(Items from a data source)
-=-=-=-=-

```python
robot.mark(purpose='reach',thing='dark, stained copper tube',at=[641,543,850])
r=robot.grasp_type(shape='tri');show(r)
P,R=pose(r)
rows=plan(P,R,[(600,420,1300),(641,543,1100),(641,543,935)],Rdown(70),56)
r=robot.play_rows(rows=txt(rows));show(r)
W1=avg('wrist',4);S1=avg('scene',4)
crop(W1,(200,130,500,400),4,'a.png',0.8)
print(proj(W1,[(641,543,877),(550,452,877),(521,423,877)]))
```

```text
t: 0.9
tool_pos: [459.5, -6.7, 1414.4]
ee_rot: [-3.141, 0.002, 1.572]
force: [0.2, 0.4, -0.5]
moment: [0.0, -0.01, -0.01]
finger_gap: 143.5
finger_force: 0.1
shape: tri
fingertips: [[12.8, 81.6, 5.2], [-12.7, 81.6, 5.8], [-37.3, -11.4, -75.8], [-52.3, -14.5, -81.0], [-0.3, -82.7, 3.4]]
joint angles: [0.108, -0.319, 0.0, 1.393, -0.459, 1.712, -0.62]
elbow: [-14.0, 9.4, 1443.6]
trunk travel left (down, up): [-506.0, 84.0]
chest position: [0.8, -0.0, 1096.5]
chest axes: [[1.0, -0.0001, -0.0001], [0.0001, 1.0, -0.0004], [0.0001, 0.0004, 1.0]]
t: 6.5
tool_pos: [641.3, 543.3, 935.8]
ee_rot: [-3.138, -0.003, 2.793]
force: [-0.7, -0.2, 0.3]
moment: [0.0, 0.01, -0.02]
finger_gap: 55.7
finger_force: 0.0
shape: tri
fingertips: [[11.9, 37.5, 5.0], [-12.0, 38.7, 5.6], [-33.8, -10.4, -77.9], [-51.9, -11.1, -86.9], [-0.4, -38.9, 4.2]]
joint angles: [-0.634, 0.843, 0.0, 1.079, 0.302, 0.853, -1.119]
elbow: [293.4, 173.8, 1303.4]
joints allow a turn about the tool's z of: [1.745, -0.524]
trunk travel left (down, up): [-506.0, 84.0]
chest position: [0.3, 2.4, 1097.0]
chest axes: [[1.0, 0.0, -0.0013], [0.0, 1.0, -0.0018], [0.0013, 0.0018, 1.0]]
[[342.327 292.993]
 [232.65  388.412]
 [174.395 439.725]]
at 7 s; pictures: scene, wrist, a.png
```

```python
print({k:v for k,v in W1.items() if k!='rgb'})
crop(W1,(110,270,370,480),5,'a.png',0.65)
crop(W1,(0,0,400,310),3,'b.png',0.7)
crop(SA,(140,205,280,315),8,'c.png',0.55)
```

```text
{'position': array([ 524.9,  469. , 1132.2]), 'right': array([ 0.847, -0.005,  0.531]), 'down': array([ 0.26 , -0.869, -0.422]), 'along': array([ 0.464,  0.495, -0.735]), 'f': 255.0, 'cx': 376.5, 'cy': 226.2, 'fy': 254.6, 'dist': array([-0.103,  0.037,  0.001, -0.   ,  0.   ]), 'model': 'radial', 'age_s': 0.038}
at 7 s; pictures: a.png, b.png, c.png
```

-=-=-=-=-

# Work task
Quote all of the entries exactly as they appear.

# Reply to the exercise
```python
robot.mark(purpose='reach',thing='dark, stained copper tube',at=[641,543,850])
r=robot.grasp_type(shape='tri');show(r)
P,R=pose(r)
rows=plan(P,R,[(600,420,1300),(641,543,1100),(641,543,935)],Rdown(70),56)
r=robot.play_rows(rows=txt(rows));show(r)
W1=avg('wrist',4);S1=avg('scene',4)
crop(W1,(200,130,500,400),4,'a.png',0.8)
print(proj(W1,[(641,543,877),(550,452,877),(521,423,877)]))
```

```text
t: 0.9
tool_pos: [459.5, -6.7, 1414.4]
ee_rot: [-3.141, 0.002, 1.572]
force: [0.2, 0.4, -0.5]
moment: [0.0, -0.01, -0.01]
finger_gap: 143.5
finger_force: 0.1
shape: tri
fingertips: [[12.8, 81.6, 5.2], [-12.7, 81.6, 5.8], [-37.3, -11.4, -75.8], [-52.3, -14.5, -81.0], [-0.3, -82.7, 3.4]]
joint angles: [0.108, -0.319, 0.0, 1.393, -0.459, 1.712, -0.62]
elbow: [-14.0, 9.4, 1443.6]
trunk travel left (down, up): [-506.0, 84.0]
chest position: [0.8, -0.0, 1096.5]
chest axes: [[1.0, -0.0001, -0.0001], [0.0001, 1.0, -0.0004], [0.0001, 0.0004, 1.0]]
t: 6.5
tool_pos: [641.3, 543.3, 935.8]
ee_rot: [-3.138, -0.003, 2.793]
force: [-0.7, -0.2, 0.3]
moment: [0.0, 0.01, -0.02]
finger_gap: 55.7
finger_force: 0.0
shape: tri
fingertips: [[11.9, 37.5, 5.0], [-12.0, 38.7, 5.6], [-33.8, -10.4, -77.9], [-51.9, -11.1, -86.9], [-0.4, -38.9, 4.2]]
joint angles: [-0.634, 0.843, 0.0, 1.079, 0.302, 0.853, -1.119]
elbow: [293.4, 173.8, 1303.4]
joints allow a turn about the tool's z of: [1.745, -0.524]
trunk travel left (down, up): [-506.0, 84.0]
chest position: [0.3, 2.4, 1097.0]
chest axes: [[1.0, 0.0, -0.0013], [0.0, 1.0, -0.0018], [0.0013, 0.0018, 1.0]]
[[342.327 292.993]
 [232.65  388.412]
 [174.395 439.725]]
at 7 s; pictures: scene, wrist, a.png
```

```python
print({k:v for k,v in W1.items() if k!='rgb'})
crop(W1,(110,270,370,480),5,'a.png',0.65)
crop(W1,(0,0,400,310),3,'b.png',0.7)
crop(SA,(140,205,280,315),8,'c.png',0.55)
```

```text
{'position': array([ 524.9,  469. , 1132.2]), 'right': array([ 0.847, -0.005,  0.531]), 'down': array([ 0.26 , -0.869, -0.422]), 'along': array([ 0.464,  0.495, -0.735]), 'f': 255.0, 'cx': 376.5, 'cy': 226.2, 'fy': 254.6, 'dist': array([-0.103,  0.037,  0.001, -0.   ,  0.   ]), 'model': 'radial', 'age_s': 0.038}
at 7 s; pictures: a.png, b.png, c.png
```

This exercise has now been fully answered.